Lighthouse in Sri Lanka

The Galle Lighthouse (also known as Pointe de Galle Light) is an onshore lighthouse in Galle, Sri Lanka and is operated and maintained by the Sri Lanka Ports Authority. It is Sri Lanka's oldest light station.

==History==
Philippus Baldaeus, a Dutch minister who served in the area in the late 1650s, detailed his observations of Galle Harbour, in his work, A True and Exact Description of the most Celebrated East-India Coasts of Malabar and Coromandel and also of the isle of Ceylon (1672), stating that there was an iron cannon placed on the ramparts and a lantern to guide the sailors on top of the 28 feet above sea level rock which jutted out into the sea.

The first lighthouse at Galle was built by the British in 1848. It was a 24.4 m iron lighthouse, constructed from cast-iron plates, imported from England, designed by British architect Alexander Gordon and erected by Messrs. Robinson, Engineers of Pimlico. The lighthouse, painted white, was located on the southwest bastion (the Utrecht Bastion) of Galle Fort on the western side of Galle Harbor. It had a fixed-point light with prolate reflectors, which was visible for 19 km. In July 1936 it was destroyed by fire.

The current 26.5 m concrete lighthouse was erected by the British about 100 m from the original site in 1939. The original light was furnished with a glass prism lens floating in a bath of mercury (to reduce friction) and was powered by a weight driven machine.

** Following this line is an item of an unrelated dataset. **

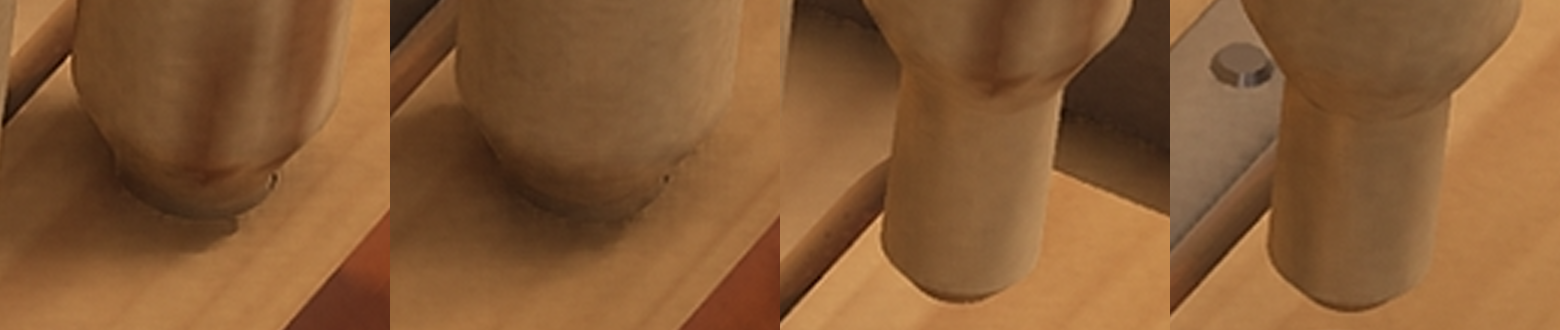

The light station is within the walls of the ancient Galle Fort, a UNESCO World Heritage Site and well known tourist attraction. The lighthouse is strategically located at the southern end of the promontory, built approximately 6 m above the road level on the ramparts, at what is known as the Point Utrecht Bastion, giving it full view of any ships entering Galle Harbour.